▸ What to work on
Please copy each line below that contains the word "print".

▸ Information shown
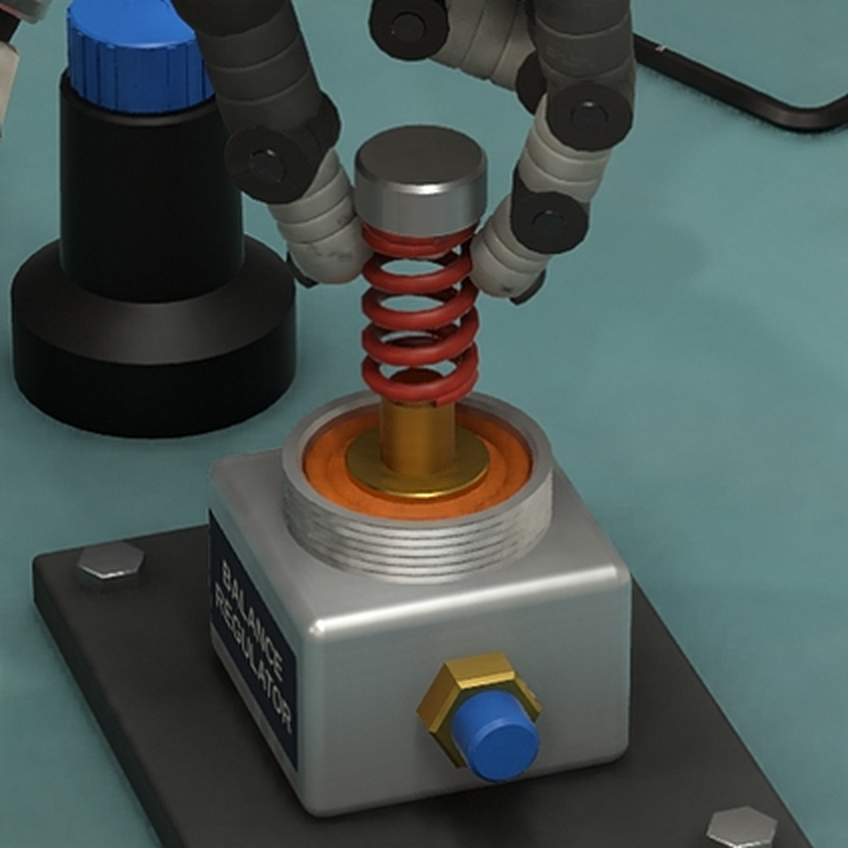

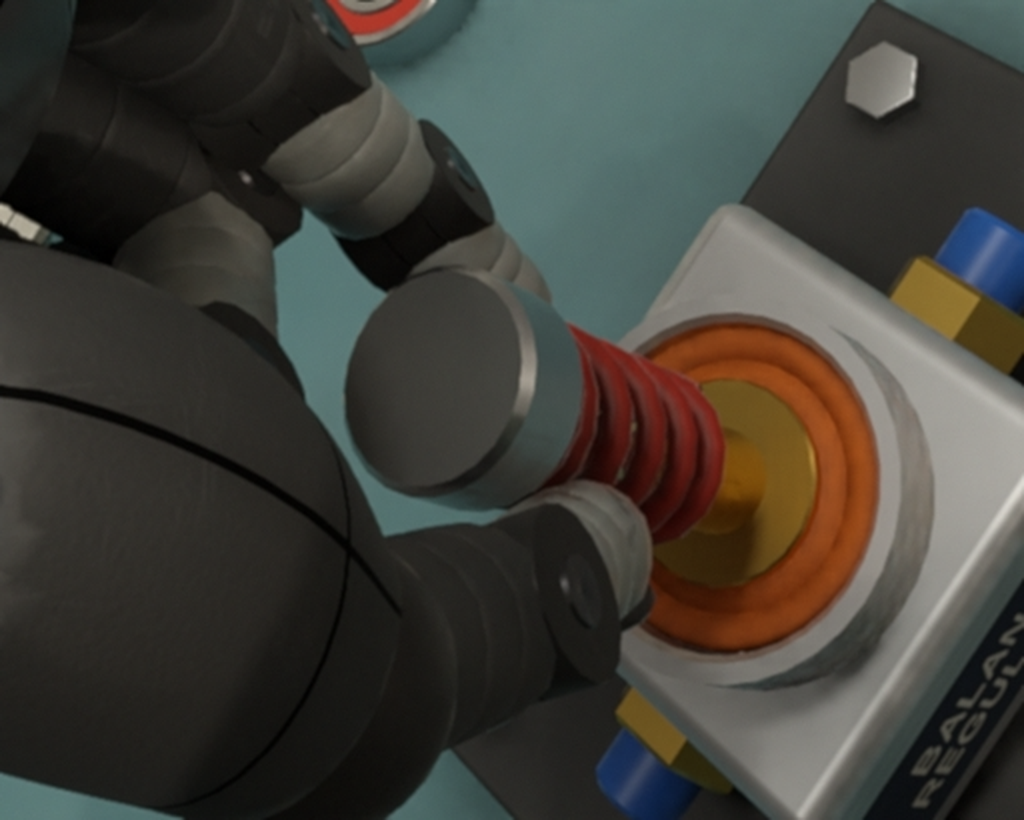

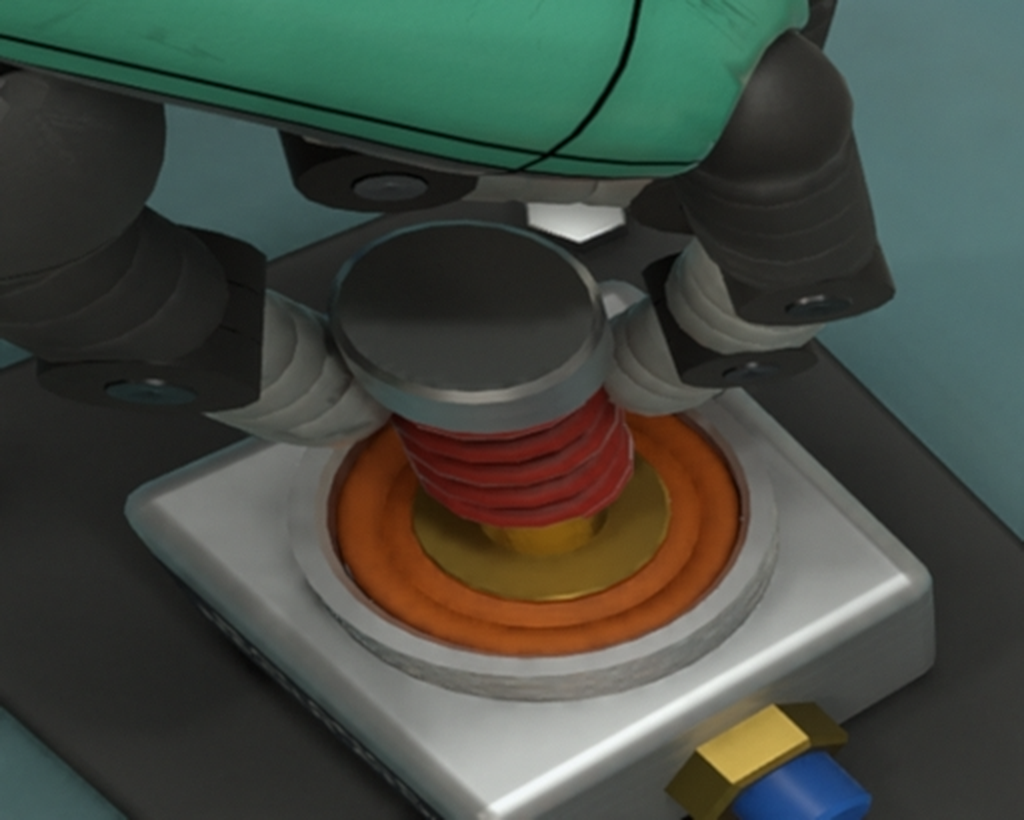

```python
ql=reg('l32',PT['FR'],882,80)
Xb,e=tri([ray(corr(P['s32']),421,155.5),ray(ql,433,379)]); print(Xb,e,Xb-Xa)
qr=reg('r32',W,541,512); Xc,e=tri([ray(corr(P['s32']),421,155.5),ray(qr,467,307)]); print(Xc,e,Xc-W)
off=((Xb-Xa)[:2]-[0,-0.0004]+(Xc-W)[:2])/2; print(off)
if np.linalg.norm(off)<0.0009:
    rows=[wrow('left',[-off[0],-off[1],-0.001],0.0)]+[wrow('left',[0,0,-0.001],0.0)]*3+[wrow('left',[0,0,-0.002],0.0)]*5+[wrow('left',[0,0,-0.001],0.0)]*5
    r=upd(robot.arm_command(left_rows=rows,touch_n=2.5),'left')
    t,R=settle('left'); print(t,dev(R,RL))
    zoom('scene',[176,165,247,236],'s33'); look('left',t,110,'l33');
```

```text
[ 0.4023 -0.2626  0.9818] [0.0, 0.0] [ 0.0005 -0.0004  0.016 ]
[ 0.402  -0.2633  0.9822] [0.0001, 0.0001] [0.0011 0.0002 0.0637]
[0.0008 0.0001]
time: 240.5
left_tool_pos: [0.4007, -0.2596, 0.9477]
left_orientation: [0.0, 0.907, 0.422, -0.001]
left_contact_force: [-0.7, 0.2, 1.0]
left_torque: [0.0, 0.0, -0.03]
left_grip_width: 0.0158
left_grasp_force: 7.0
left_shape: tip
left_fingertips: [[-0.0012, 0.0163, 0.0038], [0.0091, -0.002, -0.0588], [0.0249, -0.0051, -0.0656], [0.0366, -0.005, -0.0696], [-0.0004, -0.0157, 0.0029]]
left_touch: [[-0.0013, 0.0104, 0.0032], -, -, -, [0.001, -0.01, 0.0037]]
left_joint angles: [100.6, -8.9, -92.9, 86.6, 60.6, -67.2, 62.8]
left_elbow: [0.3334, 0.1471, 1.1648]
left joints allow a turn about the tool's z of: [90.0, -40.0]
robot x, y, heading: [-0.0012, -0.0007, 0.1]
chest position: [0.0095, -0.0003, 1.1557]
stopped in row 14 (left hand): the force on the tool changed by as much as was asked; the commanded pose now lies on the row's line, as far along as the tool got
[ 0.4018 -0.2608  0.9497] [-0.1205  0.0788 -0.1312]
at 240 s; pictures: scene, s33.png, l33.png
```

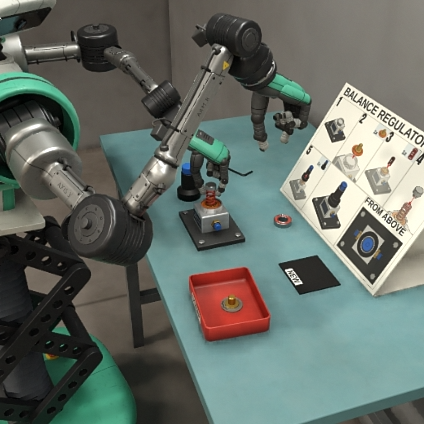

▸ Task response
Xb,e=tri([ray(corr(P['s32']),421,155.5),ray(ql,433,379)]); print(Xb,e,Xb-Xa)
qr=reg('r32',W,541,512); Xc,e=tri([ray(corr(P['s32']),421,155.5),ray(qr,467,307)]); print(Xc,e,Xc-W)
off=((Xb-Xa)[:2]-[0,-0.0004]+(Xc-W)[:2])/2; print(off)
    t,R=settle('left'); print(t,dev(R,RL))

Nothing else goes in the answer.